Examining the file system on the live device, there are plenty of files and directories that were not included in the firmware update file. Checking out some of the start up scripts, we find this juicy piece of code in /root/rc.user:

if [ -f /mnt/ubi_boot/mfg_test/enable ]; then
                echo "[WNC RD] Maufacturing Mode"
                #chmod +x /mnt/ubi_boot/mfg_test/*.sh

                #if [ ! -f /mnt/ubi_boot/mfg_test/disable_app_player ]; then
                #       #(sleep 3; /usr/local/mfg_test/play_power_on.sh) &
                #       /usr/local/mfg_test/play_power_on.sh &
                #fi

                echo "[WNC RD] Set ip forward"
                echo 1 > /proc/sys/net/ipv4/ip_forward

                #chmod +x /mnt/ubi_boot/mfg_test/reset
                /usr/local/mfg_test/reset &

                echo "[WNC RD] Set Ethernet Fixed IP: [192.168.0.100]"
                #ifconfig eth0 192.168.0.100 netmask 255.255.255.0 up
                echo -n 0 > /mnt/ubi_boot/settings/NetworkInterface
                echo -n 1 > /mnt/ubi_boot/settings/IpMode
                echo -n 192.168.0.100 > /mnt/ubi_boot/settings/IpAddress
                echo -n 255.255.255.0 > /mnt/ubi_boot/settings/SubNetMask
                echo -n 0.0.0.0 > /mnt/ubi_boot/settings/Gateway
                echo -n 0.0.0.0 > /mnt/ubi_boot/settings/PrimaryDNS
                echo -n 0.0.0.0 > /mnt/ubi_boot/settings/SecondaryDNS

                sync

                echo "[WNC RD] enable telnetd"
                inetd -d &
                (sleep 5; ifconfig eth0 192.168.0.100 netmask 255.255.255.0 up; ping -c 1 192.168.0.10; ping -c 1 192.168.0.11) &

        else
                echo "[WNC RD] Normal mode"

                # XBMC Server
                if [ -f /usr/local/bin/xbeventd -a -e /mnt/fifo ]; then
                        /usr/local/bin/xbeventd /mnt/fifo &
                fi

                if [ -f /usr/local/bin/xbhttpd ]; then
                        /usr/local/bin/xbhttpd
                fi

                if [ -f /usr/local/bin/xbmdns ]; then
                        /usr/local/bin/xbmdns &
                fi

        fi

It checks to see if the /mnt/ubi_boot/mfg_test/enable file exists, and if so, it fires up a telnet service (among other things).
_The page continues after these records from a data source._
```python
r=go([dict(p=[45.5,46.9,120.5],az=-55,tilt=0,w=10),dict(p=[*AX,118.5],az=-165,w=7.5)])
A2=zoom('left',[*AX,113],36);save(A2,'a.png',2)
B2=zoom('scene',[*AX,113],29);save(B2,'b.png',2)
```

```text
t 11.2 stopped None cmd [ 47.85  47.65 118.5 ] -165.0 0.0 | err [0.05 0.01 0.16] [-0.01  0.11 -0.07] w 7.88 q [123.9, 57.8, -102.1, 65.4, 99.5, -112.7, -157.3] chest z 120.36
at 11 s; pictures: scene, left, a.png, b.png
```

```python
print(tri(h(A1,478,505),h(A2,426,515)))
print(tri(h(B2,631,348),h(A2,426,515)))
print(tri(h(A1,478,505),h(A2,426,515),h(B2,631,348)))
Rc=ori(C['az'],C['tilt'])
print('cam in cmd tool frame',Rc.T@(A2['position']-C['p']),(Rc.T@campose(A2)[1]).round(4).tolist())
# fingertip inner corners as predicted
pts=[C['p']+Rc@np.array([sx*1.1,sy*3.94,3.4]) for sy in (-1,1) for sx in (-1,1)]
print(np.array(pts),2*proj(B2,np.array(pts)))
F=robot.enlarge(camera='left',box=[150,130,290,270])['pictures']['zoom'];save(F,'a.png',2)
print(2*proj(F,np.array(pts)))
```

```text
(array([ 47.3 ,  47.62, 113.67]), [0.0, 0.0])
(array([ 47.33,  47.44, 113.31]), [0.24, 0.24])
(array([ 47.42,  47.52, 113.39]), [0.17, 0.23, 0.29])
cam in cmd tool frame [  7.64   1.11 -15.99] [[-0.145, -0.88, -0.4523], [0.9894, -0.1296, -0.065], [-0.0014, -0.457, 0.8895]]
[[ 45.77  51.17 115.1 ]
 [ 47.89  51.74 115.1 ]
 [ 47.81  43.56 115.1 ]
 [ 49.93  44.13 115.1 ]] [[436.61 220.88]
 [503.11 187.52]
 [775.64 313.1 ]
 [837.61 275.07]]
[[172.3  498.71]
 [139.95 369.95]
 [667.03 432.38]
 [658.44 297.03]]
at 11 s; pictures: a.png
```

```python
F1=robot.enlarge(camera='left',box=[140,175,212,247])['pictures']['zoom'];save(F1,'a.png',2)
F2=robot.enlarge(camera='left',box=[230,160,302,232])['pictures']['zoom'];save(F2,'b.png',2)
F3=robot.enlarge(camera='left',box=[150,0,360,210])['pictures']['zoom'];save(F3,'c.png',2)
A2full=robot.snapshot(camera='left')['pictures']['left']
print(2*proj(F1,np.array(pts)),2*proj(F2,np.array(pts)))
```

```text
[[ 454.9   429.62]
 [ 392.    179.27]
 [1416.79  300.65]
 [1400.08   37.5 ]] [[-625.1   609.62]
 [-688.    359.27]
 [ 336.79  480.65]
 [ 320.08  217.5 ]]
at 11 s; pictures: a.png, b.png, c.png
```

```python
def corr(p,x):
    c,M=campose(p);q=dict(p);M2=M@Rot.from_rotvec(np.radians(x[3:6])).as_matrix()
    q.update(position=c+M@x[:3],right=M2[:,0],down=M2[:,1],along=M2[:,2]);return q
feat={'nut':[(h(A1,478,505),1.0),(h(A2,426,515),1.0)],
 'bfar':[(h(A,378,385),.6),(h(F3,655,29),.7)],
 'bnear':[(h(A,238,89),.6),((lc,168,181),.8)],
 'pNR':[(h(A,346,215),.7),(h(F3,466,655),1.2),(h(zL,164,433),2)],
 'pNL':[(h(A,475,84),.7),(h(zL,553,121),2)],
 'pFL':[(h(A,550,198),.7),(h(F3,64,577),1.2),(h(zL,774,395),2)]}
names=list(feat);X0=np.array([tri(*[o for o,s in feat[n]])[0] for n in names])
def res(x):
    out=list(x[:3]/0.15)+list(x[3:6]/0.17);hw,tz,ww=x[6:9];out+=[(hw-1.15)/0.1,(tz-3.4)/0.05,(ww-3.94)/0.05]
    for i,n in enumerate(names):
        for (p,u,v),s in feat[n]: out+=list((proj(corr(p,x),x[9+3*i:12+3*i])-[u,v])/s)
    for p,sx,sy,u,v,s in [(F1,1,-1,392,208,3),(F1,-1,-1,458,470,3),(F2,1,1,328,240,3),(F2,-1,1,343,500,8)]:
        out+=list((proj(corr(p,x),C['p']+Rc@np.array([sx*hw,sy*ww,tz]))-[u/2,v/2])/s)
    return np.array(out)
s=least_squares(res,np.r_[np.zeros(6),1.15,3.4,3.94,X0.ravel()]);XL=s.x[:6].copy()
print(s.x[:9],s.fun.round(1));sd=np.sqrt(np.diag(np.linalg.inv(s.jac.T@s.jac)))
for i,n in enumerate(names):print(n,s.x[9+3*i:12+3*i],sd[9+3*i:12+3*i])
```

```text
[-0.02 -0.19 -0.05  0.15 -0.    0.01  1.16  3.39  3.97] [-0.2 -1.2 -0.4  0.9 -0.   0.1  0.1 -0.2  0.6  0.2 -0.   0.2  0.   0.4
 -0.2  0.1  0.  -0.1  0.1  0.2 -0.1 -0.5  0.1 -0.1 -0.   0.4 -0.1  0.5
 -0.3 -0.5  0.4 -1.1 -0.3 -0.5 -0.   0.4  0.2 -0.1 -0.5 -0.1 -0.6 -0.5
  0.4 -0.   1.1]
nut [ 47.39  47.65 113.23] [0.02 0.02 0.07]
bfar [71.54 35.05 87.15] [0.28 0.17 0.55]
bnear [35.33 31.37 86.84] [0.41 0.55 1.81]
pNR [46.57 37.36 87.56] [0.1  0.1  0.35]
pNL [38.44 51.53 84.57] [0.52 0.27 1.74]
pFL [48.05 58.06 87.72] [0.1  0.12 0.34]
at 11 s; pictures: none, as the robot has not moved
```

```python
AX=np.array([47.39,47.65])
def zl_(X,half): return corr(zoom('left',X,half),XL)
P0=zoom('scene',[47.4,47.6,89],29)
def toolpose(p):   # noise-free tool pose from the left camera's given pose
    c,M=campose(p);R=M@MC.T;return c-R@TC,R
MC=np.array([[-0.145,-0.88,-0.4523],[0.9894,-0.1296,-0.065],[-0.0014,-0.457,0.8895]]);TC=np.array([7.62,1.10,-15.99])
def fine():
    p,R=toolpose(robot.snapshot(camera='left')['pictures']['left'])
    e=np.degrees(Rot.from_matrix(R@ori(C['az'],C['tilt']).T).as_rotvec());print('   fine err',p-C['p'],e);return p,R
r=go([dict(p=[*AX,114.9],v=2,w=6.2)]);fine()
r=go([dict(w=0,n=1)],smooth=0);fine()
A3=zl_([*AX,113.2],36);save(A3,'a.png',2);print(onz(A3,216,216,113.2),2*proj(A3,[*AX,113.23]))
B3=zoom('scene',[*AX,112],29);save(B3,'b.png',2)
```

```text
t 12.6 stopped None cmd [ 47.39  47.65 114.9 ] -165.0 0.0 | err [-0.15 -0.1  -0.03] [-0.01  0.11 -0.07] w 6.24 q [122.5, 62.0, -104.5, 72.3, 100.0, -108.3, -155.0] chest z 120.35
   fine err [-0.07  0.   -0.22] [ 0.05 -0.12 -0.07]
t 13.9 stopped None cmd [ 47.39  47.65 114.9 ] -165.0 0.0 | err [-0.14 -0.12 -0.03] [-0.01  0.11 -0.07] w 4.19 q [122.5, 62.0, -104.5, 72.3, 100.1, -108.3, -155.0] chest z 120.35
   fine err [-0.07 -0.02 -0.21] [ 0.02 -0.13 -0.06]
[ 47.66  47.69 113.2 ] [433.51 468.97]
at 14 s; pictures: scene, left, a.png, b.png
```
However, the mfg_test directory doesn’t exist at all on the production system:

Directory listing of /mnt/ubi_boot/

But with the SSID command injection vulnerability, we can easily create it. The commands to create the file are too long to fit into the restricted 32-character SSID input field, so we’ll echo them piecemeal into a shell script and then execute that script:

cd /mnt/ubi_boot

mkdir mfg_test

cd mfg_test

echo >> enable

/bin/sh /tmp/a

Finally, we power cycle the box. If successful, the NTV300’s IP address should have been set statically by the /root/rc.user script upon reboot. Let’s check:

Static IP settings

We can now change the DHCP settings back to dynamic, connect the NTV300 to our access point and telnet in (username root, no password):

Root telnet shell

Rooted with nothing but the remote control it came with. That’s all folks.